When asked under oath, Plaintiff testified that he did not "take any steps to ensure that [SS Frames's] payroll taxes were in fact being paid to the IRS.
On the uncontroverted facts before the Court, Plaintiff ought to have known that SS Frames was not paying its federal withholding taxes for at least five reasons.
First, while he was president and sole owner of Carson Concrete, Plaintiff hired his other company in which he held a minority share, SS Frames, to perform work on the Drexel University project. Plaintiff has admitted that he hired SS Frames because he knew that SS Frames had no history of worker injuries, which resulted in lower insurance costs and lower labor costs in general. This shows that Plaintiff had, at a minimum, some level of knowledge about SS Frames's business including that SS Frames had no history of worker injuries and that SS Frames's insurance costs were low.

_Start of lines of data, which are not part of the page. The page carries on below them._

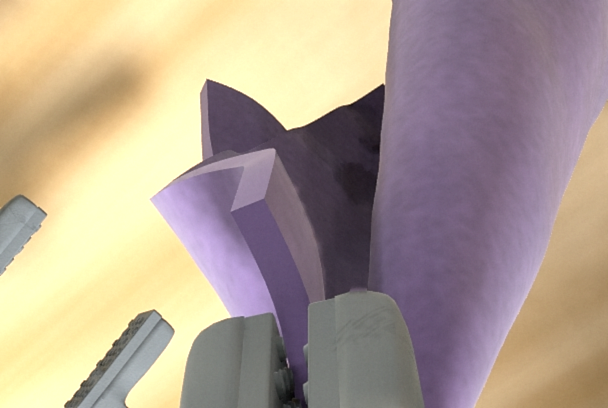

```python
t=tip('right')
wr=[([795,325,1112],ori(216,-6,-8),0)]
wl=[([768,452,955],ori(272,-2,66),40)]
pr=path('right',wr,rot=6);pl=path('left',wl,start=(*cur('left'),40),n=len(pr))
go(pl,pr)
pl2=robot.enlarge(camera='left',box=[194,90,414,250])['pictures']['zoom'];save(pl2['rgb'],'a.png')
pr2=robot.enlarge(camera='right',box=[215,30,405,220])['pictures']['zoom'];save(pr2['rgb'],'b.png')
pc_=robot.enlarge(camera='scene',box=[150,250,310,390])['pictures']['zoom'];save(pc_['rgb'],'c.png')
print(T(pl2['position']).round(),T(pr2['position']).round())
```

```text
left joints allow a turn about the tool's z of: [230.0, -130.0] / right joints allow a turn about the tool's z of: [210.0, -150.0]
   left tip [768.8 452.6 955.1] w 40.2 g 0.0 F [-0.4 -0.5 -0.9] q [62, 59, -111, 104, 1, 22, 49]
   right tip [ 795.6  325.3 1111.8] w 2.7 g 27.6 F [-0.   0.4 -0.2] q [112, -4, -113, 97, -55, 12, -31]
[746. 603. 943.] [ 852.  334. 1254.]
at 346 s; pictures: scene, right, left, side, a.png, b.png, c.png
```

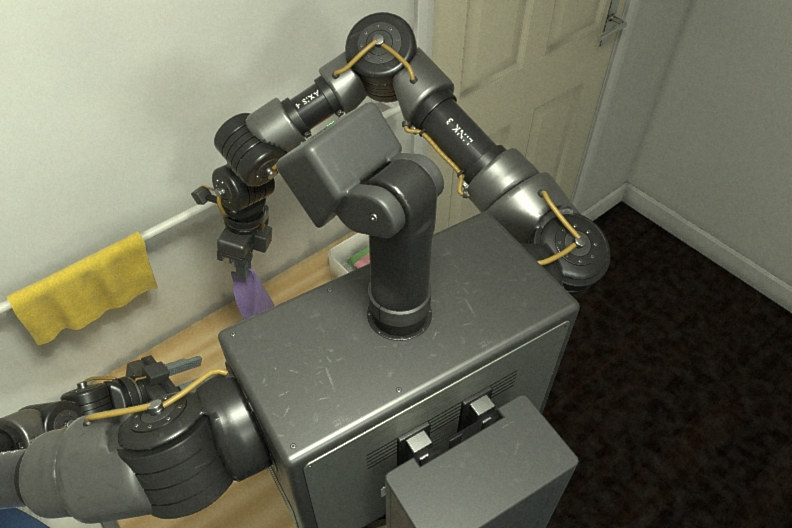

Second, Plaintiff has admitted that he was a part owner of SS Frames, which had the same business address and telephone number as Carson Concrete.
Third, while he may have started out as a part owner of SS Frames, Plaintiff later became SS Frames's president. As president, he verified and signed SS Frames's state tax returns and other documents submitted to state authorities communicating detailed information about SS Frames's business including, for example, SS Frames's employment levels, costs of insurance, and scope of work. Indeed, Plaintiff represented to state authorities that he supervised SS Frames's business on a daily basis. Plaintiff also listed his controller from Carson Concrete as the point of contact at SS Frames for a state audit of SS Frames's workers' insurance coverage.
Fourth, having taken on the mantel of president at SS Frames, Plaintiff learned that SS Frames was not paying state unemployment compensation taxes and failed to make payments to the State Workers' Insurance Fund. Thus, he knew that SS Frames was not complying with, at a minimum, its state legal and financial obligations.
Fifth, Plaintiff admitted that he knew SS Frames had "little experience" in business and subcontracting. By contrast, Plaintiff had, in his own words, extensive business and construction experience from "running a high-rise construction company for 50 years."
With the foregoing context in mind, Plaintiff should have known that SS Frames was not paying its employee withholding taxes and that, in view of SS Frames's inexperience, there persisted a grave risk that the taxes were not being paid. Plaintiff was also, as an owner, president with fifty years of experience running a construction company, and, thus, was well-positioned to find out for certain whether the withholding taxes were being paid. Therefore, when Plaintiff prioritized payments on behalf of SS Frames, namely the State Workers' Insurance Fund and the Pennsylvania unemployment compensation authorities, over the IRS, Plaintiff willfully violated his duties as a responsible person under § 6672 by having paid "other creditors in preference to the IRS . . . with reckless disregard." Brounstein, 979 F.2d at 955-56 (quoting Quattrone, 895 F.2d at 928 (internal quotations omitted)).
For the foregoing reasons, Plaintiff's Motion for Summary Judgment is DENIED, and Defendant's Motion for Summary Judgment is GRANTED. An appropriate Order follows.